You may want to use the loo or snoop
through drawers to check for, you know, space, but refrain. Here, Emily Power from domain.com.au advises on open-for-inspection etiquette...
If you’re the potential buyer
Interrogate the Agent
They’re not standing around in a suit on a Saturday for nothing. Emily suggests asking the following questions...
How long has the property been on the market?
If it is a unit – what are the body corporate fees?
Are there heritage controls that could impact on any future renovations?
Check out www.domain.com.au/property-profile to undertake further research.
Harass the neighbours
“It's acceptable to knock on the neighbours' doors to ask about community values, standard of local schools and quality of the amenities,” reveals Emily.
Bring along family or friends who can be objective. Emily also suggests a structural assessment and having a pest inspection done later down the line.
Wear your poker face
Remember other attendees are your competition. Keep any discussions about your budget or buying strategy quiet.
Arrive at the beginning of the showing. You want ample time to do your detective work and develop a feeling for the place.
Turn on the taps, scrutinise guttering and roof tiling, linger in the front rooms listening for traffic noise and check that windows and doors close flush. Also check for enough powerpoints – in the right places. And ask what the internet signal is like, too.
Make yourself at home
Traipsing through the house in dirty shoes, sitting on the couch, parking in the driveway, lying on the bed – are all big no-nos, according to Emily,
Make stuff up
If you’re not interested, be honest. An agent is a resource and if this property isn’t right for you, maybe they know of one that is.
When you’re the vendor
Consider employing a stylist to come in and get your home looking its best, and a cleaner – your agent should be able to give you good contacts.
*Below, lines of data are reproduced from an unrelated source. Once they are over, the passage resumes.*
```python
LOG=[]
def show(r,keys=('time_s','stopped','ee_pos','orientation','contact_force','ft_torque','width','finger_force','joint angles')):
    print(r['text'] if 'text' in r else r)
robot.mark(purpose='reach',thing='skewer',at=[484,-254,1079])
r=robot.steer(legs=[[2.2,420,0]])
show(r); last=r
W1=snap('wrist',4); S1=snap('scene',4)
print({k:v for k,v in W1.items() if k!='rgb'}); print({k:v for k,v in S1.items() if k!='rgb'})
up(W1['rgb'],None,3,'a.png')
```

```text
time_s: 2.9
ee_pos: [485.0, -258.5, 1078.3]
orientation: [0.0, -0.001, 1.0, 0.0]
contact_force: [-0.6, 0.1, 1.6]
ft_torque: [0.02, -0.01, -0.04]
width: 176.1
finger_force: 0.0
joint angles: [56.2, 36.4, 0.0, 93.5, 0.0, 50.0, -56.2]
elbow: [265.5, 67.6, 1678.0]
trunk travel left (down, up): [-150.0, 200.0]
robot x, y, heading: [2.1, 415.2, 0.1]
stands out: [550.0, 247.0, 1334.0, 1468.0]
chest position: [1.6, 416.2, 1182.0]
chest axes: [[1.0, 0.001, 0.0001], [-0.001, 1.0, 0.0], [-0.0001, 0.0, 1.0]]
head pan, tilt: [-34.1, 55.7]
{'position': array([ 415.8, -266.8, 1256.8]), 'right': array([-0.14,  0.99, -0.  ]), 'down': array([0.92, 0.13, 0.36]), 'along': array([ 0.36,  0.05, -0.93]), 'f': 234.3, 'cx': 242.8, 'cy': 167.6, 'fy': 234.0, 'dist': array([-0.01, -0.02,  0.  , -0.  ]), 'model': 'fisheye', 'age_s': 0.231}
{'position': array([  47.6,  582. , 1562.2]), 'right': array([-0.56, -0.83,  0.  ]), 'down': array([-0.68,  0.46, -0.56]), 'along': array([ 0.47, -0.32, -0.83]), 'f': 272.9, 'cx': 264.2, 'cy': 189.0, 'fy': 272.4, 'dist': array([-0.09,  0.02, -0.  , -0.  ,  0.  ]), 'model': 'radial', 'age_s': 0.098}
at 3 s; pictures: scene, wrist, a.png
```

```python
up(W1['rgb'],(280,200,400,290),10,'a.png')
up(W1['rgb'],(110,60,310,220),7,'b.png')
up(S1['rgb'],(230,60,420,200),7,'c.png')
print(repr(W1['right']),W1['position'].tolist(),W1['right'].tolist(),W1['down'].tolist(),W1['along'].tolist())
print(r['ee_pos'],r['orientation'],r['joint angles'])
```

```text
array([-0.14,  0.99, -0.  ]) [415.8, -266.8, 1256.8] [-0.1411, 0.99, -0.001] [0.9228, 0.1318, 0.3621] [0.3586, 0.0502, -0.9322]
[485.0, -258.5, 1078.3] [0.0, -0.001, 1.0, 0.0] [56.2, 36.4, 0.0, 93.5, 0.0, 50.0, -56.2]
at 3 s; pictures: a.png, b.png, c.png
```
Coffee brewing, fresh flowers, candles. Trounce your house up like you’re expecting special guests.
Suss out the competition
Attend other local open homes and establish where your property sits on the market. This is also an opportunity to observe agents and decide which might work best for you.
Check your insurance
Does your home and contents policy cover you for inspections? Some don’t so make a call and find out.
Lurking around will make potential buyers and the agent uncomfortable. Go for a coffee and get out of everyone’s hair.
Display personal photographs
You want a potential buyer to form their own attachment to a property - your baby and wedding memorabilia won’t encourage this.
Leave valuables about
“Lock up smaller items or identity paperwork (including mail and passports) that could be easily swindled or copied. Consider hiring offsite storage for larger items, including artwork, because some thieves will use open houses as a chance to case a property,” warns Emily.
Forget to deadlock windows
Unfortunately, thieves have also been known to unlock windows during an open house, in order to let themselves in later. Deadlock windows, especially those at the back or sides of the property.
This information is current as at 18/11/2016.